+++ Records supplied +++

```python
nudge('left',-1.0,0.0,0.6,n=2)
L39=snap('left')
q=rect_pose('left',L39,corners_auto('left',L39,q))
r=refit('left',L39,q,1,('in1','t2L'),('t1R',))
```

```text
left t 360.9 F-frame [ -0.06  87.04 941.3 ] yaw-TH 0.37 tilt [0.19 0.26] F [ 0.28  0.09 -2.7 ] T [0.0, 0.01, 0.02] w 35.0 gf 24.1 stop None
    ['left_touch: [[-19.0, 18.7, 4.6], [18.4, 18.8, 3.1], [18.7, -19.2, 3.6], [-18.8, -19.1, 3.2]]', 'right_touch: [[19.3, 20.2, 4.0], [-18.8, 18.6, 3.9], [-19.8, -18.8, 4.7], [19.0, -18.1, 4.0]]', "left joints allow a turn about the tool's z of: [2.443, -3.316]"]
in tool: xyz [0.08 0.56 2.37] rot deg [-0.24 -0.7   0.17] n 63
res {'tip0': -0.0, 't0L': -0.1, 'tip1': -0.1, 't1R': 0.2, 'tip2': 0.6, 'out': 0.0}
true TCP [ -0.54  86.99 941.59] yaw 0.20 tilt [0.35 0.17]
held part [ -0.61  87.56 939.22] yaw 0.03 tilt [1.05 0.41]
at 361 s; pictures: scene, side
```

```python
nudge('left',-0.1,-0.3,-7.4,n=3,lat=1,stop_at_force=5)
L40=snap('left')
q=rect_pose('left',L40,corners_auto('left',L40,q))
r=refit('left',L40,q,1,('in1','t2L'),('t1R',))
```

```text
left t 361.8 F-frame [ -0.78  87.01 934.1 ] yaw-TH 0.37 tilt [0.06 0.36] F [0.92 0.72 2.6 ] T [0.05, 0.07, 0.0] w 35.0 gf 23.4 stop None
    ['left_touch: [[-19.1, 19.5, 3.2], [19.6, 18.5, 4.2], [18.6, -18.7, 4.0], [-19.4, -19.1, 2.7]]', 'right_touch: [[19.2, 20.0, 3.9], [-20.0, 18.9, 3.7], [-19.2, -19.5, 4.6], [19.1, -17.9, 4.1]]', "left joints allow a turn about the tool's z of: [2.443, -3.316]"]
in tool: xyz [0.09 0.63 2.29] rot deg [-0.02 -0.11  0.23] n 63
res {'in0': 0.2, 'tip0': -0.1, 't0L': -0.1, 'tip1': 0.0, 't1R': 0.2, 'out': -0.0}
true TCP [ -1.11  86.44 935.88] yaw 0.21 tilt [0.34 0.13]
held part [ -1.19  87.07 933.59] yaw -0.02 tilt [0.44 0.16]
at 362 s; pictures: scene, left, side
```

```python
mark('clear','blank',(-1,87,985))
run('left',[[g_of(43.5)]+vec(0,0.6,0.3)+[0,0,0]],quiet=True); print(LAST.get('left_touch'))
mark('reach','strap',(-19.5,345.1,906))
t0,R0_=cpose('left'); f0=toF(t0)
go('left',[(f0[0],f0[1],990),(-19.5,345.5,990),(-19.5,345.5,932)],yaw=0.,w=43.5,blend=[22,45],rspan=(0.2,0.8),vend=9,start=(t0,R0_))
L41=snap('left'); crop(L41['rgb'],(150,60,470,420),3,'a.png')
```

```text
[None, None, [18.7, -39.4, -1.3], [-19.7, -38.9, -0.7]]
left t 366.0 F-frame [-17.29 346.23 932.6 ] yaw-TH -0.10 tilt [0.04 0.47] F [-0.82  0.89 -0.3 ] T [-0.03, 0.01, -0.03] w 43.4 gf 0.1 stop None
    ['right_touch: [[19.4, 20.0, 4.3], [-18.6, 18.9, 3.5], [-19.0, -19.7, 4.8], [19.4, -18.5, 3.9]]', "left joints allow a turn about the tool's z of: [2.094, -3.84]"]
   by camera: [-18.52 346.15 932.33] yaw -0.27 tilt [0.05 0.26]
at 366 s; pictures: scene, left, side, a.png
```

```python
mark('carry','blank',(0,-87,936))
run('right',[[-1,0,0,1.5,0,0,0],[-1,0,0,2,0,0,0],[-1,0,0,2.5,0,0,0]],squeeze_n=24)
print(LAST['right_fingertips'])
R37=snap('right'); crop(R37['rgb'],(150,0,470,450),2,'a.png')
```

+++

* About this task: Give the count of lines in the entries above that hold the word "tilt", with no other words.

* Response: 8